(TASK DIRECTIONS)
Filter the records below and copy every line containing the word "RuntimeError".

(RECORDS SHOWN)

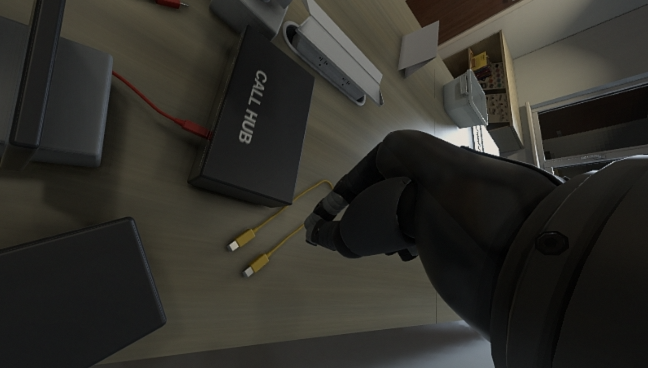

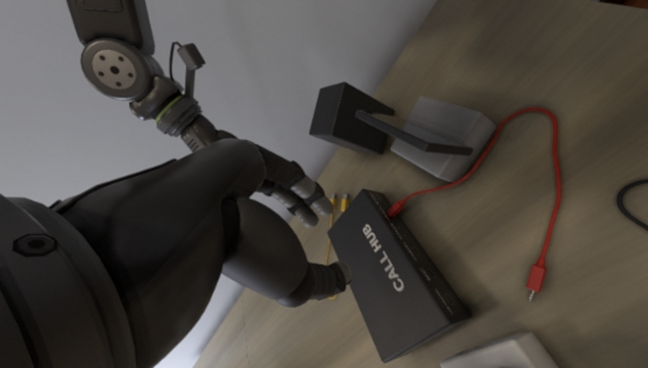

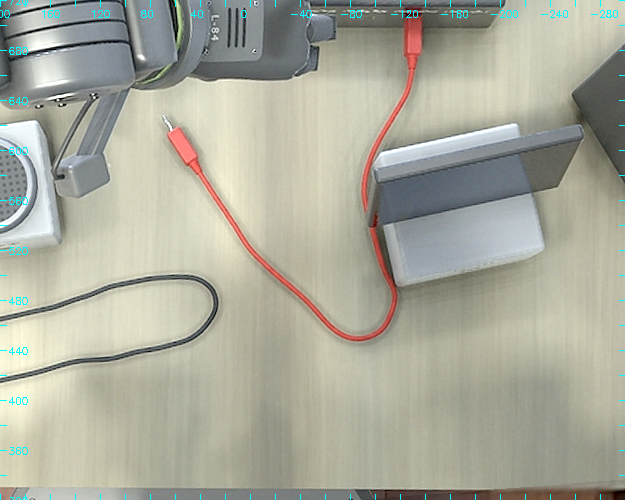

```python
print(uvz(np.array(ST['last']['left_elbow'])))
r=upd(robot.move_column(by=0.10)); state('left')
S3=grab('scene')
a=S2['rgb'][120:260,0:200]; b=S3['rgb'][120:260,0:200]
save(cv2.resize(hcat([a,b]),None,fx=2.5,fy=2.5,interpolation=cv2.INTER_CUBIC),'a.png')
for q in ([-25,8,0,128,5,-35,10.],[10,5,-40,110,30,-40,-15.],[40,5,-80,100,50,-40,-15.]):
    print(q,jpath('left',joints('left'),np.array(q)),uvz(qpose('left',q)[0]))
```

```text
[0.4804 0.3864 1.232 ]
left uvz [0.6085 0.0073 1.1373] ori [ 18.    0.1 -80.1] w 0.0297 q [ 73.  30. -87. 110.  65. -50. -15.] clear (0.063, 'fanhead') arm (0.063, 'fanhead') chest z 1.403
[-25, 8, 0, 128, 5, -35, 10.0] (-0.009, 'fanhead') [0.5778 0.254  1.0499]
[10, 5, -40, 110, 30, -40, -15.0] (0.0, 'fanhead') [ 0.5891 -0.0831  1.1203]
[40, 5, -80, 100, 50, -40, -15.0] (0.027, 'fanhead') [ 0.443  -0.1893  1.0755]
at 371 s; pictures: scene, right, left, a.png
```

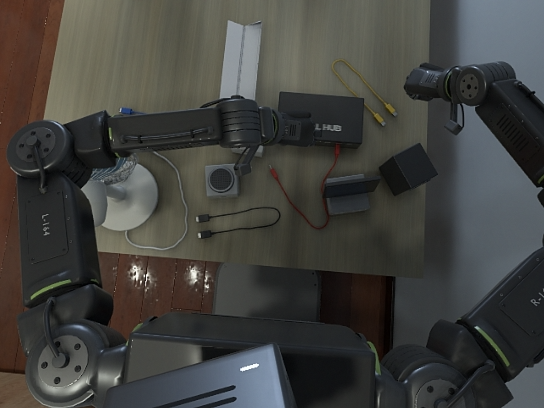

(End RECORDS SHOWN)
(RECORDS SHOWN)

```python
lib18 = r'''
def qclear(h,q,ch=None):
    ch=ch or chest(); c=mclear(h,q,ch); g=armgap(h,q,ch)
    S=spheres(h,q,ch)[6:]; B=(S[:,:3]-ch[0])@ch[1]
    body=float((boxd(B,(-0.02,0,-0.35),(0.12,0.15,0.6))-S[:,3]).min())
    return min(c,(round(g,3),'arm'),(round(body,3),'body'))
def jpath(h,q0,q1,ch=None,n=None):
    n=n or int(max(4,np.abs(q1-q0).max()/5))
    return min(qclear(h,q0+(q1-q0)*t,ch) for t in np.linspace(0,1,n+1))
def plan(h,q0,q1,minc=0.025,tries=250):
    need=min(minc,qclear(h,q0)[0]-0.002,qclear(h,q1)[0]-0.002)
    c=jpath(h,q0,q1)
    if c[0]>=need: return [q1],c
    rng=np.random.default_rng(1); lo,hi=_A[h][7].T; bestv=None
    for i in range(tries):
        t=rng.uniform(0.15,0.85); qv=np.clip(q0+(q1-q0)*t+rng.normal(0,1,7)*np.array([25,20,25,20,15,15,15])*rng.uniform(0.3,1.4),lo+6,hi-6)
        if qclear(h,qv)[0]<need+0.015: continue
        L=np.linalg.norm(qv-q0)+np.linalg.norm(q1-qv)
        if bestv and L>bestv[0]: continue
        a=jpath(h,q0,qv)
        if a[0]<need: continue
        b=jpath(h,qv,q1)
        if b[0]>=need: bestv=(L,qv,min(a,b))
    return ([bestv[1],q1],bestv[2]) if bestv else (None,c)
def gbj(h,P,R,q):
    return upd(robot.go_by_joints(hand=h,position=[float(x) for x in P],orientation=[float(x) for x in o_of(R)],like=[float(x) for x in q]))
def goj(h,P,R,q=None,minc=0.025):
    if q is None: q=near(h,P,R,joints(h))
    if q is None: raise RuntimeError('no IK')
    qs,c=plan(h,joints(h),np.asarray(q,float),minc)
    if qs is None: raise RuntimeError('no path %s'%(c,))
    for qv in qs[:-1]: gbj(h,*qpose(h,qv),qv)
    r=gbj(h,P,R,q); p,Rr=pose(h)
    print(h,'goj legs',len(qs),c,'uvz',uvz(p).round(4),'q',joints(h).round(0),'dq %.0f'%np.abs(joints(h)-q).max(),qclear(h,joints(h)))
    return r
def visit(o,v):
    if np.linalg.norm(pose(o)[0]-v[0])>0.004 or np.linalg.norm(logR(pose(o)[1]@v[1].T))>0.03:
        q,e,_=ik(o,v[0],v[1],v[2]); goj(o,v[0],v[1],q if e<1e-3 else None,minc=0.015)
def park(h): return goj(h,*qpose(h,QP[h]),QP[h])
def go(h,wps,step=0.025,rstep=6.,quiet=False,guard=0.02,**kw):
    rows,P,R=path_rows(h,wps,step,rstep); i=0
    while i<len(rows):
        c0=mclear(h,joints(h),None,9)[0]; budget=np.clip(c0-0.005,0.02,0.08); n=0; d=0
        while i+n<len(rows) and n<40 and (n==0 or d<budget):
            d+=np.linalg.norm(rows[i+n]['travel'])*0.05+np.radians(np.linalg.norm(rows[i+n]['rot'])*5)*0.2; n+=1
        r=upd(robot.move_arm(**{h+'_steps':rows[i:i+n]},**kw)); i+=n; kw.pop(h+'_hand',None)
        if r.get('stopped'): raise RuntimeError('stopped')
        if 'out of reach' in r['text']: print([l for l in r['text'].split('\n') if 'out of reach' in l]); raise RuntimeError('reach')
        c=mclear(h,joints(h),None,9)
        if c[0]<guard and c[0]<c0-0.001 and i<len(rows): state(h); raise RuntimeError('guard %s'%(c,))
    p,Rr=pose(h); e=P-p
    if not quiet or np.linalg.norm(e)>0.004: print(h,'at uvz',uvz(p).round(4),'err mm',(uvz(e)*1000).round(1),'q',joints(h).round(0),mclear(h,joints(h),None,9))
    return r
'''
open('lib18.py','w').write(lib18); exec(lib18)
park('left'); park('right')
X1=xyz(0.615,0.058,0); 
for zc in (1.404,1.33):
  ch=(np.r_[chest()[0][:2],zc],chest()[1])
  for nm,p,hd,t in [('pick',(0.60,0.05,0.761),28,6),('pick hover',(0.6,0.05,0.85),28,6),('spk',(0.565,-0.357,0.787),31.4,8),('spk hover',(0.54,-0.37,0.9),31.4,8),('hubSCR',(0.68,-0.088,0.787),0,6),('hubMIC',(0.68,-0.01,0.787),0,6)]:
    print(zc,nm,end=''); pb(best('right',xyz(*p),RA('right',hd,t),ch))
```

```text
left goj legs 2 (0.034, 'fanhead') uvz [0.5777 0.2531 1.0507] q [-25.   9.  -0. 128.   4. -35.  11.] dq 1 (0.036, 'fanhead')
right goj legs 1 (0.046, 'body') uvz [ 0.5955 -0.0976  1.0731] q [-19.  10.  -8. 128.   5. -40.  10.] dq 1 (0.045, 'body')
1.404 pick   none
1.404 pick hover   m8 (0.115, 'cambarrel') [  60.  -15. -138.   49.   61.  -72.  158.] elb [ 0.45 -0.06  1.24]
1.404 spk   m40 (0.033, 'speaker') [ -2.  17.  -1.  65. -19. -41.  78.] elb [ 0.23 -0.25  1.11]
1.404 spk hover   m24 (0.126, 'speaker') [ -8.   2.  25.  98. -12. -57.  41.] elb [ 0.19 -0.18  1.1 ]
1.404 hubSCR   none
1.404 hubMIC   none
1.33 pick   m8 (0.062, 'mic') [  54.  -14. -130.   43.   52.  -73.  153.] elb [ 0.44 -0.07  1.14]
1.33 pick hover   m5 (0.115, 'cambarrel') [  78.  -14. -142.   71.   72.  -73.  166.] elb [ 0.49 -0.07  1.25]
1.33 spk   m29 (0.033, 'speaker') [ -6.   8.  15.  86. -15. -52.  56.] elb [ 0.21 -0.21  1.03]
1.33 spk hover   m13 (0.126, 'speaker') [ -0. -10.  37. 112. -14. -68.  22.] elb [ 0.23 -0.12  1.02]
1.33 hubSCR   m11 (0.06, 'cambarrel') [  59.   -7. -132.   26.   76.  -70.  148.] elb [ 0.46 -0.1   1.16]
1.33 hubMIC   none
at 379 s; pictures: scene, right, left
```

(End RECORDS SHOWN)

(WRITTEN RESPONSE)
    if q is None: raise RuntimeError('no IK')
    if qs is None: raise RuntimeError('no path %s'%(c,))
        if r.get('stopped'): raise RuntimeError('stopped')
        if 'out of reach' in r['text']: print([l for l in r['text'].split('\n') if 'out of reach' in l]); raise RuntimeError('reach')
        if c[0]<guard and c[0]<c0-0.001 and i<len(rows): state(h); raise RuntimeError('guard %s'%(c,))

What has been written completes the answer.